Plaintiffs) refused to leave and were subsequently arrested. Plaintiffs thereafter

sued, alleging violations of their First, Fourth, and Fourteenth Amendment rights.

Ultimately, the district court entered judgment on the pleadings in favor of

Defendants, finding that Plaintiffs had failed to allege a constitutional violation.

This appeal followed.

“We review de novo a district court’s decision on a motion to dismiss or for

judgment on the pleadings, accepting all factual allegations as true and drawing

all reasonable inferences in the plaintiff’s favor.” Hogan v. Fischer, 738 F.3d 509,

515 (2d Cir. 2013). In so doing, we may consider “the complaint, the answer, any

written documents attached to them, and any matter of which the court can take

judicial notice for the factual background of the case.” L-7 Designs, Inc. v. Old

4 Navy, LLC, 647 F.3d 419, 422 (2d Cir. 2011) (quoting Roberts v.

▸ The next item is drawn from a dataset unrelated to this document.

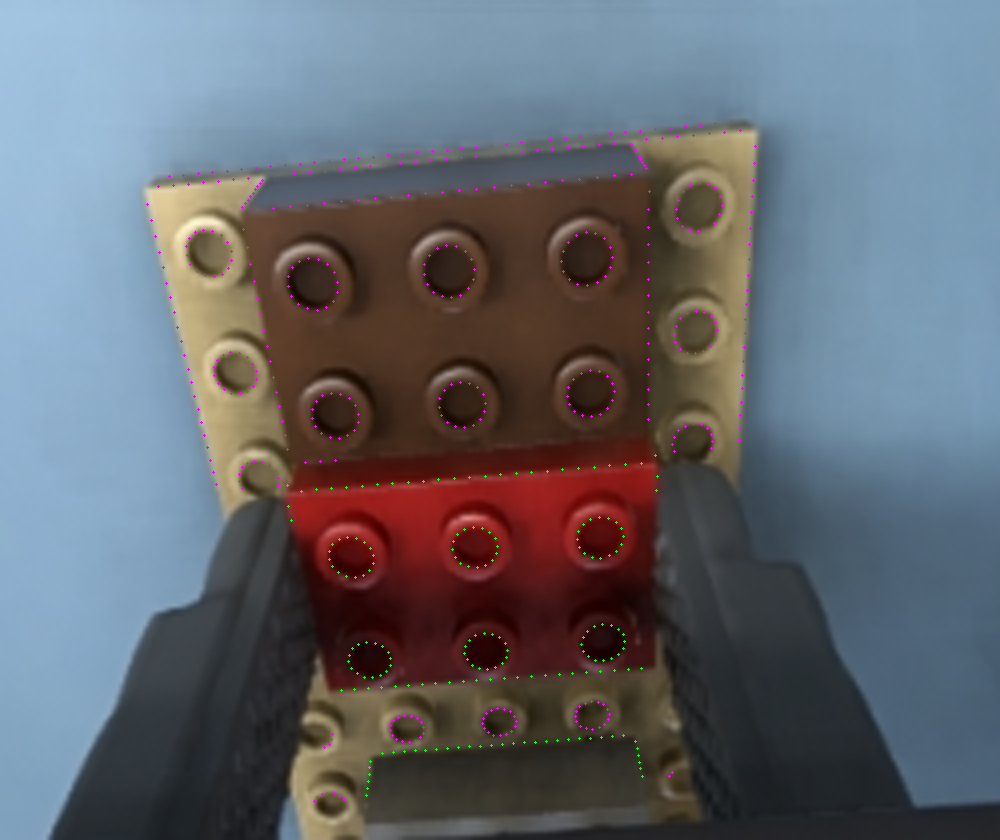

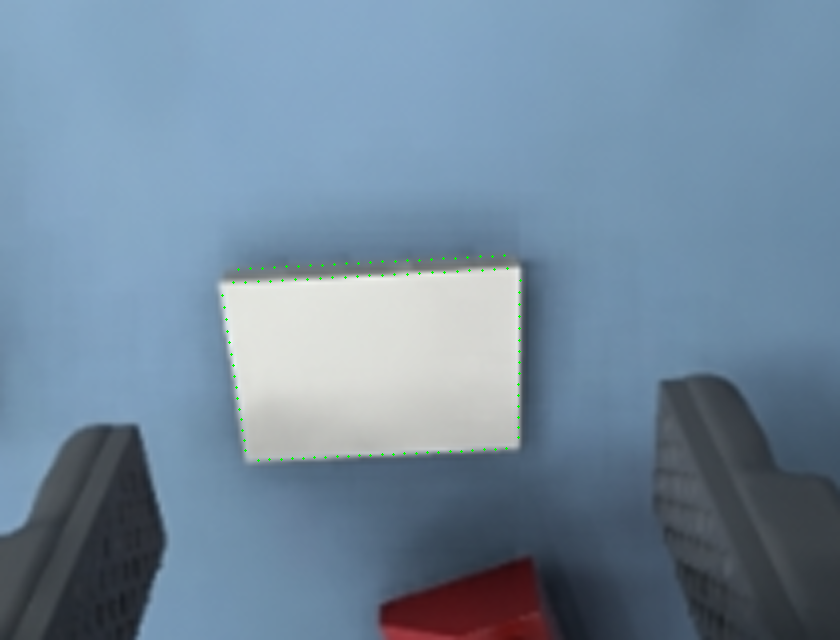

Babkiewicz, 582 F.3d

418, 419 (2d Cir. 2009)). “A complaint is [also] deemed to include . . . materials

incorporated in it by reference[] and documents that, although not incorporated

by reference, are integral to the complaint.” Id. (internal quotation marks

omitted).

Discussion

Though Plaintiffs set forth a number of different grounds for relief, the

gravamen of their claims is that the NYPD’s dispersal order, and the arrests that

followed, were part of an unlawful scheme to muzzle the protestors and deprive

them of their right to remain in the Park. Upon review, we conclude that the

district court properly granted judgment on the pleadings in favor of Defendants

because Plaintiffs have failed to plead any cognizable constitutional violations.

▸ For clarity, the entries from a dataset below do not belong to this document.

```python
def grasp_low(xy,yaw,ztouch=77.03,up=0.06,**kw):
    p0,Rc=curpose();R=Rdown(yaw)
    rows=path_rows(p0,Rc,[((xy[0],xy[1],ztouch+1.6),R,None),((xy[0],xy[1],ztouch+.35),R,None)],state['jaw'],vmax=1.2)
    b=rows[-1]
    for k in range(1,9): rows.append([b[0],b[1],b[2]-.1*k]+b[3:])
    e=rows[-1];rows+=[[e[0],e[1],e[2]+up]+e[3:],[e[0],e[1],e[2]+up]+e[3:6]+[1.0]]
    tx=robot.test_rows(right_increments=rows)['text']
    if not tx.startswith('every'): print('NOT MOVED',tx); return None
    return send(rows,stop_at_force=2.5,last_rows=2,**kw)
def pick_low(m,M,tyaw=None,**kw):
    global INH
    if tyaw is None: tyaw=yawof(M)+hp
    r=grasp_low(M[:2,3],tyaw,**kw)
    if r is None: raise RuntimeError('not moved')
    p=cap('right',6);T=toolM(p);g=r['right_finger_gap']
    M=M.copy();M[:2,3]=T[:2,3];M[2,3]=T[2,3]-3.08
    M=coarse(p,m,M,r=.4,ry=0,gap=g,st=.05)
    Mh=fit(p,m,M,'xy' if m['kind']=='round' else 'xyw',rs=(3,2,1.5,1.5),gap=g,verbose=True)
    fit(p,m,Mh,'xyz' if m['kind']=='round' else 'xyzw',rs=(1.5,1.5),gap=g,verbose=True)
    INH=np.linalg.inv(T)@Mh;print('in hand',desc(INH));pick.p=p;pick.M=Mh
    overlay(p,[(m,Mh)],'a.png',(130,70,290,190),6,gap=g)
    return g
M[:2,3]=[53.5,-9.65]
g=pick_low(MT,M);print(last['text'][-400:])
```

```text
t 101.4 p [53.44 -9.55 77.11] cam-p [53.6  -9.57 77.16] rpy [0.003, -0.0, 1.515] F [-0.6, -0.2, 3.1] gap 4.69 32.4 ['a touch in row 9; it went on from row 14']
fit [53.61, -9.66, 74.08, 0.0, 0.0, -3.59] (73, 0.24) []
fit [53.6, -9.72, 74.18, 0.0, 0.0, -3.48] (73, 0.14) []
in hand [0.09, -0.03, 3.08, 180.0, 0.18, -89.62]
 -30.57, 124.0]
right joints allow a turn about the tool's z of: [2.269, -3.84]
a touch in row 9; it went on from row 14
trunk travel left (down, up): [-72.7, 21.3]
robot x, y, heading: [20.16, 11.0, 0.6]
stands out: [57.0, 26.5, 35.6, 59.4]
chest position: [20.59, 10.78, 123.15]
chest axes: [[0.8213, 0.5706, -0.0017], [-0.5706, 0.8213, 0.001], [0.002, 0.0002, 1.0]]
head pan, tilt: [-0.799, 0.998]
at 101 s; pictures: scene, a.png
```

I. False Arrest and Malicious Prosecution

“Probable cause is a complete defense to a constitutional claim of false

arrest” and “continuing probable cause is a complete defense to a constitutional

claim of malicious prosecution.” Betts v. Shearman, 751 F.3d 78, 82 (2d Cir. 2014).

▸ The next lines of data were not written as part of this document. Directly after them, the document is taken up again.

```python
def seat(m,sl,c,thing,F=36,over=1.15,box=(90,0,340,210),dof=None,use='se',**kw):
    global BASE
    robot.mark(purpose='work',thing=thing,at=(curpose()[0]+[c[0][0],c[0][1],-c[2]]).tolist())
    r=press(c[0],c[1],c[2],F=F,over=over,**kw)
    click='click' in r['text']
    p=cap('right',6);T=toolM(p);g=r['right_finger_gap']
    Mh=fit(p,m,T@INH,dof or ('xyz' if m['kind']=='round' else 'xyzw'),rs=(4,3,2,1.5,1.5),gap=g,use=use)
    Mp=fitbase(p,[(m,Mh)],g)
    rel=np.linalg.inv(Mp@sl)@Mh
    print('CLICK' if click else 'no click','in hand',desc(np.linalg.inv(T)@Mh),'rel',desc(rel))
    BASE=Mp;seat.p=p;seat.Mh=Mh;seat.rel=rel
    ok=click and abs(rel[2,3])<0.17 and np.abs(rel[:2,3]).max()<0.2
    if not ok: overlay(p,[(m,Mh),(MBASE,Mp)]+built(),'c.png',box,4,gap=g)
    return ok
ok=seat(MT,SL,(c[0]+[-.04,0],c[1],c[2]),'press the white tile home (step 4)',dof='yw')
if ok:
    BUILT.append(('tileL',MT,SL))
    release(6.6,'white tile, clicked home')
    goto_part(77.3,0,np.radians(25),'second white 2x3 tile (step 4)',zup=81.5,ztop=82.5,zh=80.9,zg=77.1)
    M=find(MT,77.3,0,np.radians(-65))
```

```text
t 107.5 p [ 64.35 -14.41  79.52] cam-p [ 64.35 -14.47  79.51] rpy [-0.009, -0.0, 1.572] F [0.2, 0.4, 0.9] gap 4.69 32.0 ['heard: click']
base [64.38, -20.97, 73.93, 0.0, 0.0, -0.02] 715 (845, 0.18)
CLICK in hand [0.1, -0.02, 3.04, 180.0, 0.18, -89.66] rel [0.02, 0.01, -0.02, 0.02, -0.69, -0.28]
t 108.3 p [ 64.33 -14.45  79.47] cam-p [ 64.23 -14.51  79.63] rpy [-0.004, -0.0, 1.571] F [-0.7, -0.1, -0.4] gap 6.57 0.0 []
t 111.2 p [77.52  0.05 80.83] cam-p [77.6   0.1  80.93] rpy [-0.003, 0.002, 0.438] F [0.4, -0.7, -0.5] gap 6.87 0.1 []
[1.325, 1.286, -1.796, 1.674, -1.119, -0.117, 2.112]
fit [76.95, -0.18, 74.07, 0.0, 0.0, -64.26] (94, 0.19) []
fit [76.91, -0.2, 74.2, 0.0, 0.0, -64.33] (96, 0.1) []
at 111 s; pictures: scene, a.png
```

“Probable cause exists when ‘the facts and circumstances within . . . the [police]

5 officers’ knowledge and of which they had reasonably trustworthy information

are sufficient in themselves to warrant a [person] of reasonable caution in the belief

that an offense has been or is being committed by the person to be arrested.’” Kass

v. City of New York, 864 F.3d 200, 206 (2d Cir. 2017) (quoting Marcavage v. City of

New York, 689 F.3d 98, 109 (2d Cir. 2012)). To determine whether probable cause

exists, we must “examine the events leading up to the arrest, and then decide

whether these historical facts, viewed from the standpoint of an objectively

reasonable police officer, amount to probable cause.” Marcavage, 689 F.3d at 109

(quoting Maryland v. Pringle, 540 U.S. 366, 371 (2003)).

The record makes plain that the NYPD officers had probable cause to arrest

Plaintiffs for, among other offenses, disorderly conduct under N.Y. Penal Law

§ 240.20(6) and trespass under N.Y. Penal Law § 140.05, after Plaintiffs refused to

leave the Park following the dispersal order.